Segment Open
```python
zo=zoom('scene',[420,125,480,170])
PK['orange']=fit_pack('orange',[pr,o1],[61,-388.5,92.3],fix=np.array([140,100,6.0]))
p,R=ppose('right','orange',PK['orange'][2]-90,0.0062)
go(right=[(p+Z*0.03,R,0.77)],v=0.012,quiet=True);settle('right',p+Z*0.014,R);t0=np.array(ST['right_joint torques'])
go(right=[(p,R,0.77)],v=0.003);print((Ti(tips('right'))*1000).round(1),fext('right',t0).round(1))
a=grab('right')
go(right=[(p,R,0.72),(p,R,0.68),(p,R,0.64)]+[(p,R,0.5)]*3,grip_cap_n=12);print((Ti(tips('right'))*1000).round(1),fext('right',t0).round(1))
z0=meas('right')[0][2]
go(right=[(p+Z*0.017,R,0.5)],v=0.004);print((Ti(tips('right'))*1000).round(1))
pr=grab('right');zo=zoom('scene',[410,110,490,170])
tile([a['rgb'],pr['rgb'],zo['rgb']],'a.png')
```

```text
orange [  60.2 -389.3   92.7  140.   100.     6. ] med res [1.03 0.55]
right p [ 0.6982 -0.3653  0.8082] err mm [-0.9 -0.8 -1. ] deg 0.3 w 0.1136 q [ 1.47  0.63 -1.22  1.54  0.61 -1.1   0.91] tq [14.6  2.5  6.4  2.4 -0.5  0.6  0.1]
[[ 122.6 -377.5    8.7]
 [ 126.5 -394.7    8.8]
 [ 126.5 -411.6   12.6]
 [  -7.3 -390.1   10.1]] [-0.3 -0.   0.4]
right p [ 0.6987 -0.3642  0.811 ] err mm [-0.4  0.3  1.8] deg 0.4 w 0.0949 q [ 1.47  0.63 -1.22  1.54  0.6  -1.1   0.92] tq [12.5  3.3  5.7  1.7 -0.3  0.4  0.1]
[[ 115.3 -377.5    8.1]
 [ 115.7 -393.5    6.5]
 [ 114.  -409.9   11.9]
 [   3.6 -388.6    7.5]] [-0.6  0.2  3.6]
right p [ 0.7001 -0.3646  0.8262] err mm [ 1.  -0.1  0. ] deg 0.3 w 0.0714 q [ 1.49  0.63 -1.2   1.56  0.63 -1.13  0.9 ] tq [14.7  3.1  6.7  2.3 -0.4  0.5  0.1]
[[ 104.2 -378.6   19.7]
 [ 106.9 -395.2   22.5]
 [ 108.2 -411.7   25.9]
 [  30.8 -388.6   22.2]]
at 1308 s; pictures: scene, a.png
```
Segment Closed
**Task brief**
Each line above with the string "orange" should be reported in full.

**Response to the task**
PK['orange']=fit_pack('orange',[pr,o1],[61,-388.5,92.3],fix=np.array([140,100,6.0]))
p,R=ppose('right','orange',PK['orange'][2]-90,0.0062)
orange [  60.2 -389.3   92.7  140.   100.     6. ] med res [1.03 0.55]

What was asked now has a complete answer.